以上述べた筆者らの高分子固体膜による光学分割の主な結果を図18にまとめた。それぞれの膜の特徴を以下にまとめる。
(+) -ポリ (DPSP) : 幅広い化合物を分割でき, 水以外にメタノール溶媒を使用することで速度を向上できる。特に初期では完全分割が行われる。この膜はΔPには耐えられないがPVやEVに利用でき, 速度を大きく向上できる。拡散性の差で分離される。緻密な膜であることが重要である。
(-) -ポリ (PNBD) : TrpのCPで (+) -ポリ (DPSP) よりも高い透過速度が得られたが, 分割対象が限られ, またΔP, PV, EVでは分離能を示さない。
(-) -OMPS/PMMA : 幅広い化合物を分割でき, 基材が丈夫なPMMAであるので, ΔPやPVに利用でき, 速度を大きく向上できる。ただし, 耐久性にやや不安があり, メタノール溶媒は使用できない。溶解性の差で分離される。

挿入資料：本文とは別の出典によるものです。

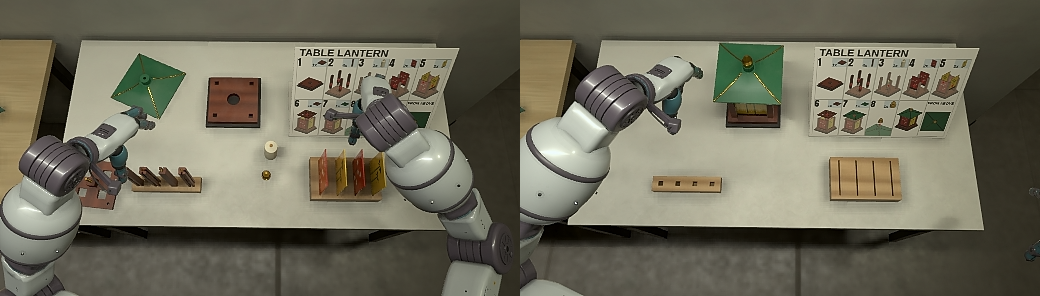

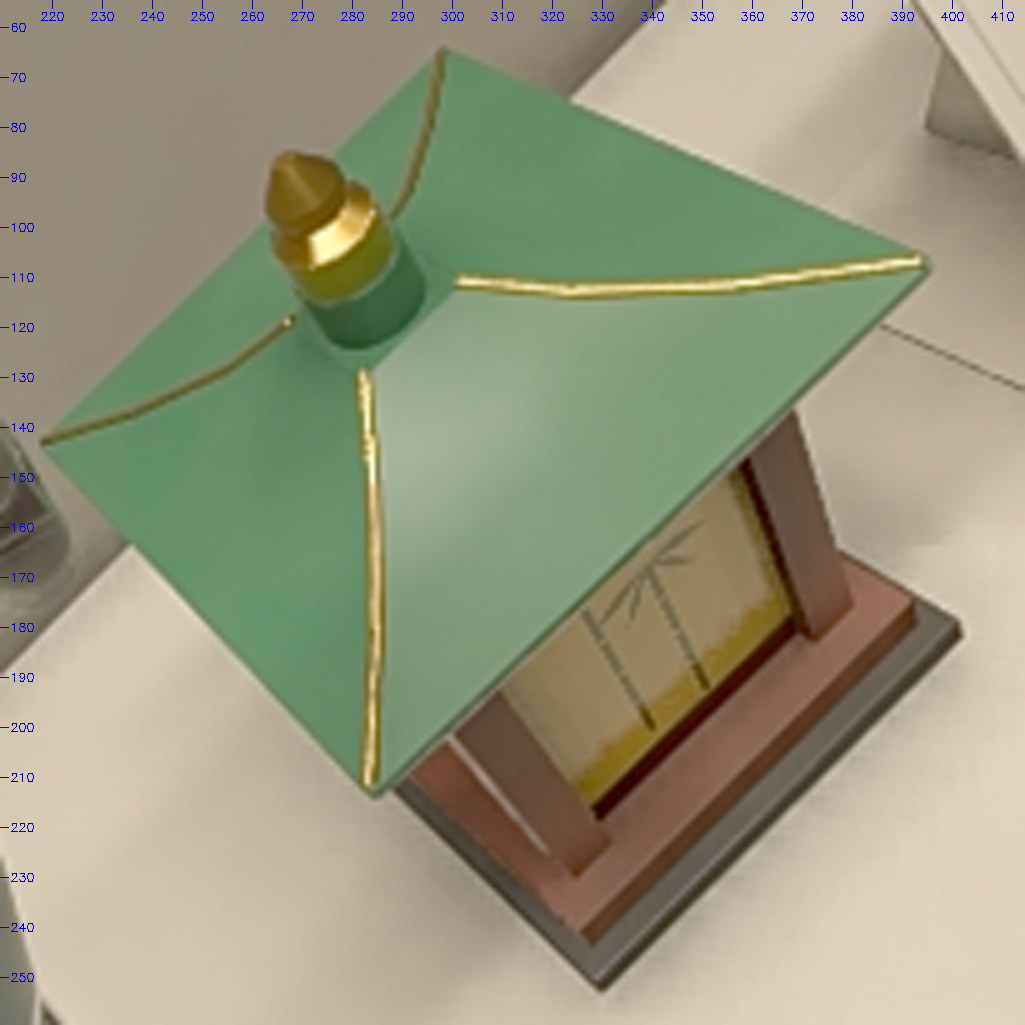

(-) OMPS-グラフト-ポリフェニルアセチレン : たいへん膜の強度が良好で (-) -OMPS/PMMA膜以上の性能が期待できる。
(-) -ポリ (MtCPA) : 主鎖が高度に規則的な高分子であり, 主鎖のキラリティーの有効な利用が望まれる。
(+) -ポリ (Si
2LG) : 主鎖のキラリテイーの影響を受けながら透過できるドメインの構築により選択性が得られたが限界がある。